In economics, the term diseconomies of scale describes the phenomenon that occurs when a firm experiences increasing marginal costs per additional unit of output. It is the opposite of economies of scale. This is usually caused by a deployment problem with one or more factors of production, such as overcrowding in a factory or mismatches in optimal outputs of separate operations.

Economic theorists have long believed that companies can become inefficient if they become too large. For any given combination of the factors of production (land, labor and capital equipment), there is an optimal scale for operational efficiency. Firms that outgrow their optimum scales cease experiencing economies of scale and begin experiencing diseconomies of scale.

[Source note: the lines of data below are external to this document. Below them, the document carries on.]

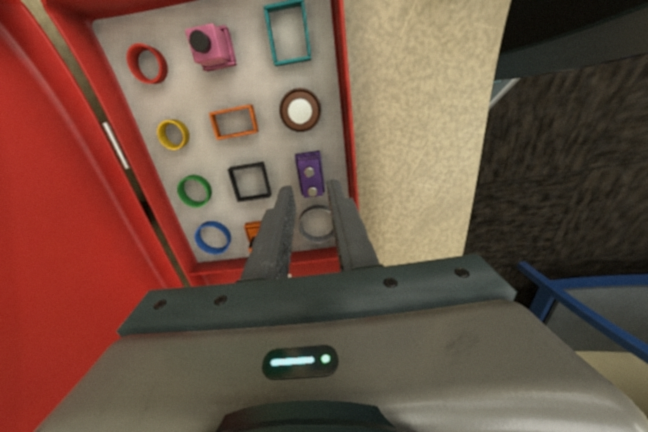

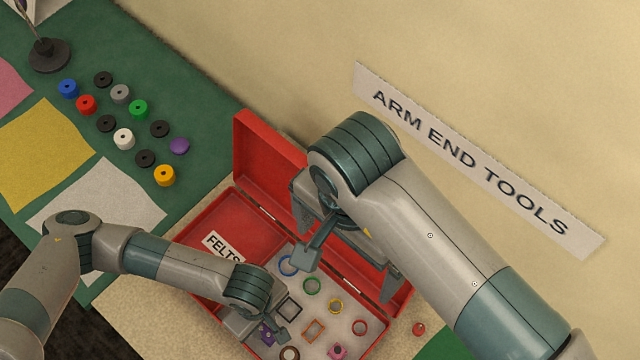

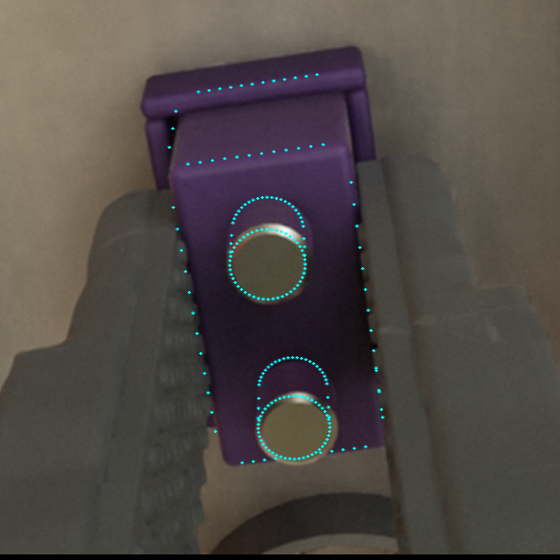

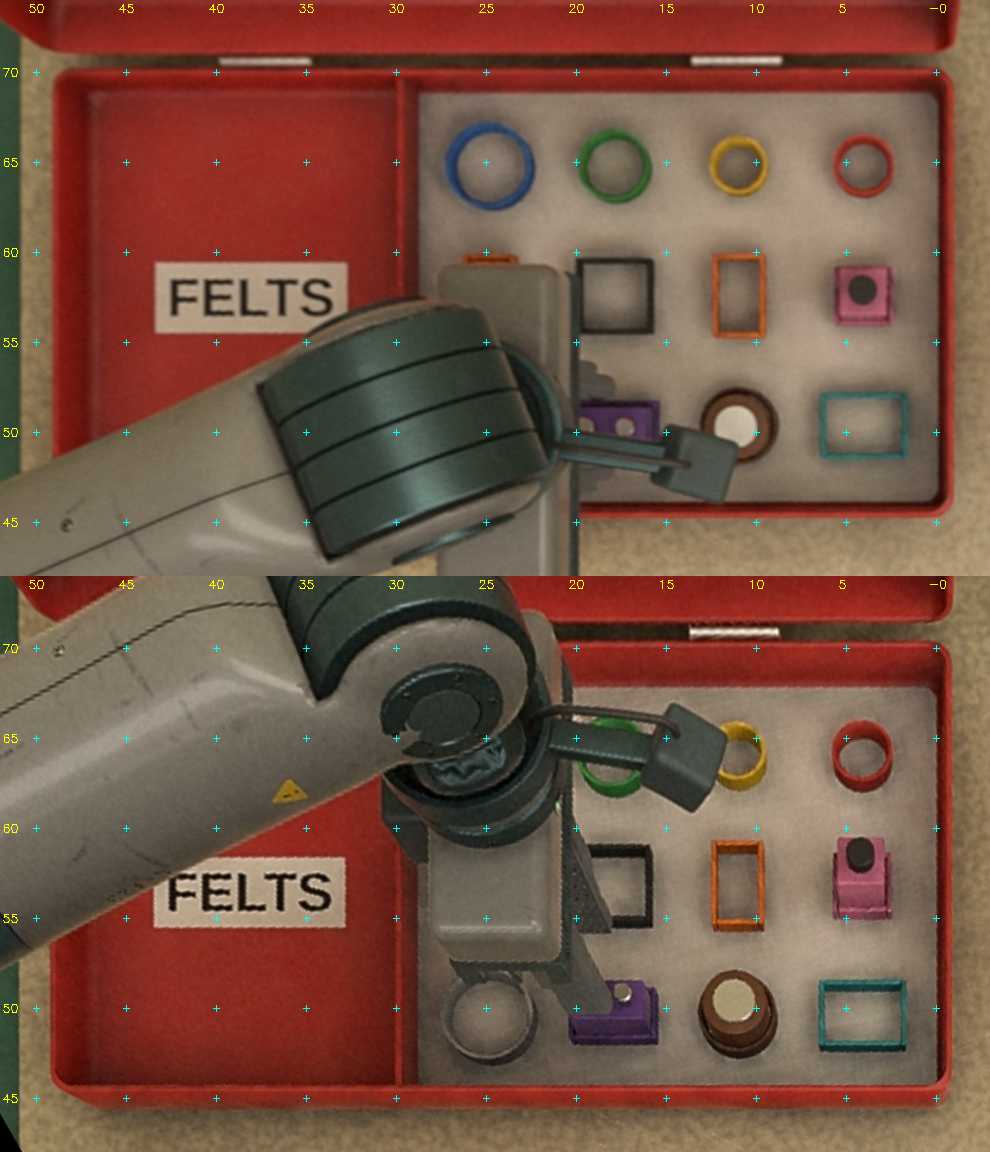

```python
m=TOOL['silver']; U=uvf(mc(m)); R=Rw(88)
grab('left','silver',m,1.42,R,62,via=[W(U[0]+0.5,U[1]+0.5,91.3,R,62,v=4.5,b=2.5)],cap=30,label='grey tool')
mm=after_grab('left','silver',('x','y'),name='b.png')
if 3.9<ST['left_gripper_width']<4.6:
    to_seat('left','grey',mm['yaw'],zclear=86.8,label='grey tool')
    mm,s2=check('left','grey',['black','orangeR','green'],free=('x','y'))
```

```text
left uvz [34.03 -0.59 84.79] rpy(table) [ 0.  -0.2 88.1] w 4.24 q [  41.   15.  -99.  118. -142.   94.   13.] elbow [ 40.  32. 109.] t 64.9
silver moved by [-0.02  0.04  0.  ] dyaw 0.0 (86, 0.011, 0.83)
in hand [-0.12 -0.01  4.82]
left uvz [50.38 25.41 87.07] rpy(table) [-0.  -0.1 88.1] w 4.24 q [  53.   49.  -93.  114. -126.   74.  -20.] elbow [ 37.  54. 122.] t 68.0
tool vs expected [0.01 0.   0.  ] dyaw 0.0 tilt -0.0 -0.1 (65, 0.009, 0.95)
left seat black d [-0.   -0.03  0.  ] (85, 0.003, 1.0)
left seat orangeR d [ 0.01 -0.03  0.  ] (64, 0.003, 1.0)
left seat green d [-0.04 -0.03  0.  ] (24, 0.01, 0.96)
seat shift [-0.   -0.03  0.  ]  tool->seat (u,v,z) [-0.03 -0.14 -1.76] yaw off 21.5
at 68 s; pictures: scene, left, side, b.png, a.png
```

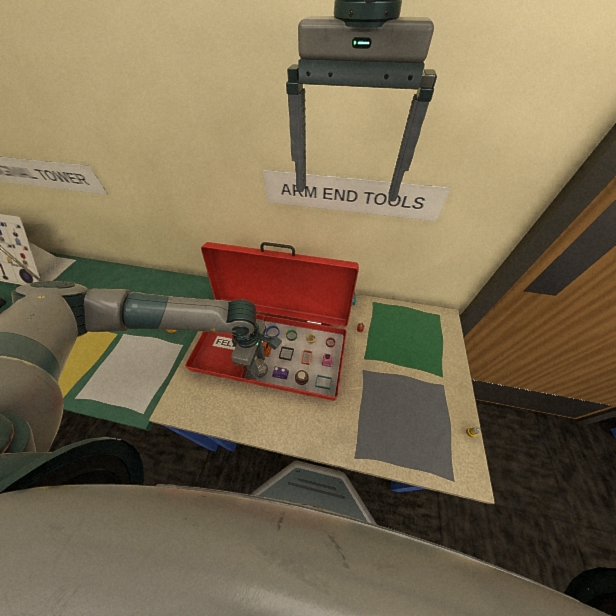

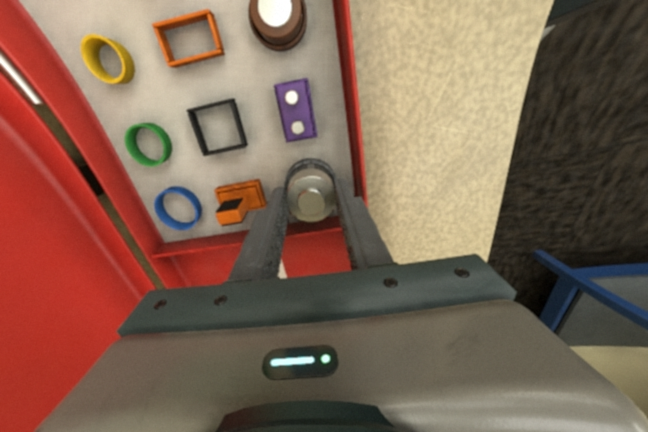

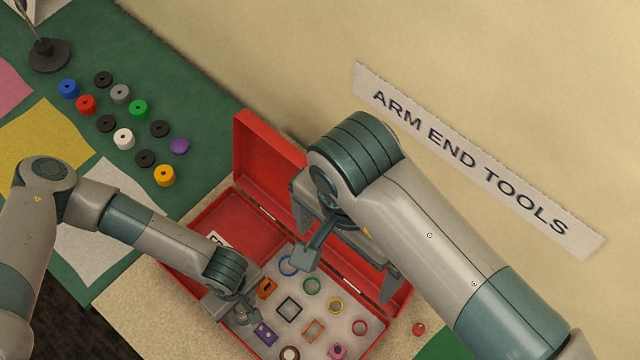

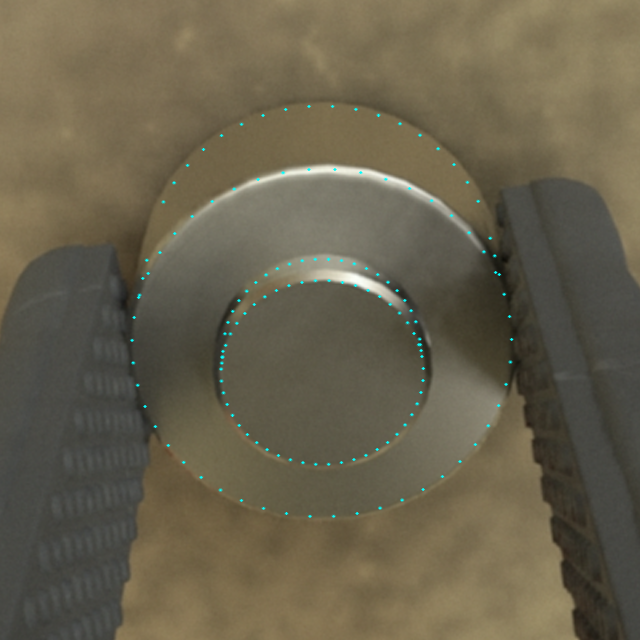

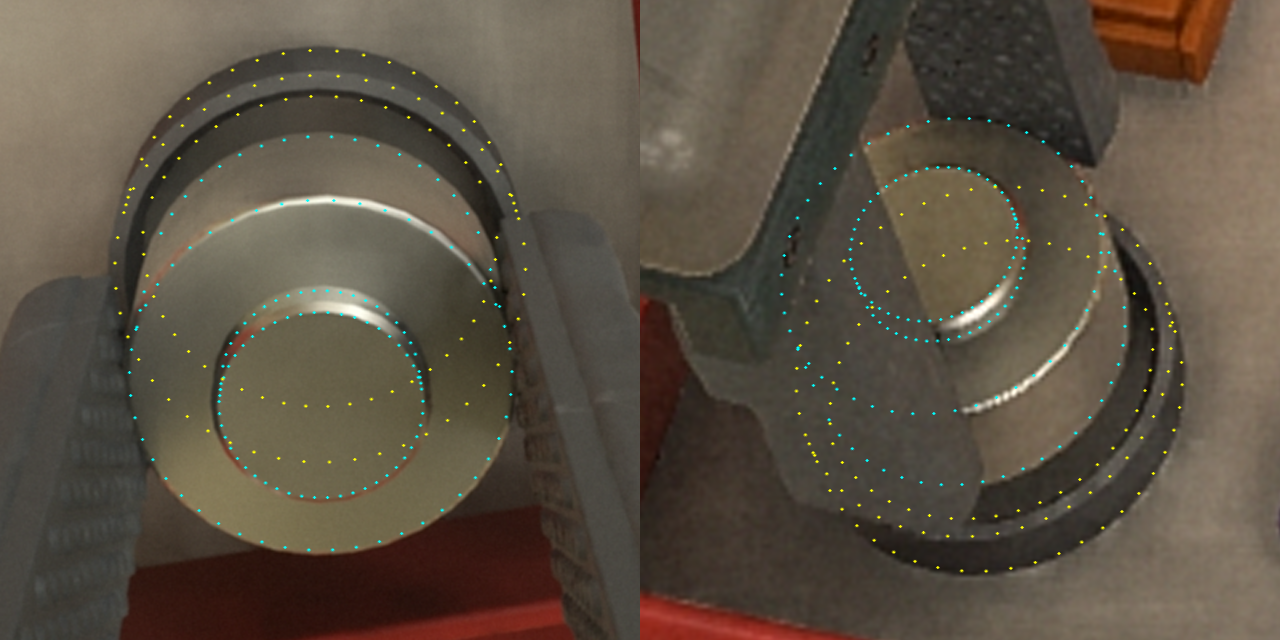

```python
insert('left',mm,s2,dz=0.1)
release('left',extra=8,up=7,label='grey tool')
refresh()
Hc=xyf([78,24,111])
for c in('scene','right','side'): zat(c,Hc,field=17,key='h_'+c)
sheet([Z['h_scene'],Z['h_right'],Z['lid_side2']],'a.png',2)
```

Why Companies Become Inefficient

There are several reasons why companies become inefficient. Larger ones are difficult to coordinate effectively, often requiring multiple channels of communication and authority. When mismanaged, these coordination problems slow down production. Others might outgrow their physical locations or run short on capital supplies, such as computers or mechanical equipment.

A company may specialize in a productive market before deciding to branch out into less profitable markets. It may overpay for resources, including upper-level staff. Sometimes, laborers become disenchanted in a company and suffer from low motivation if it becomes too large. This causes the output per worker to decline, which raises the marginal cost per additional unit.

Globalization may expose a firm to unanticipated levels of competition, which lowers its relative efficiency. While this does not necessarily fall into the standard definition of diseconomy of scale, it could be an example of when economies of scale stop existing. On the other hand, exporting labor to lower-cost environments can help reduce marginal costs to the firm.

Diseconomies of scale are not permanent, but they do usually require a period of additional capital investment or a new approach to process management. Many economists point to the existence of diseconomies of scale to show natural monopolies cannot form, making antitrust legislation redundant.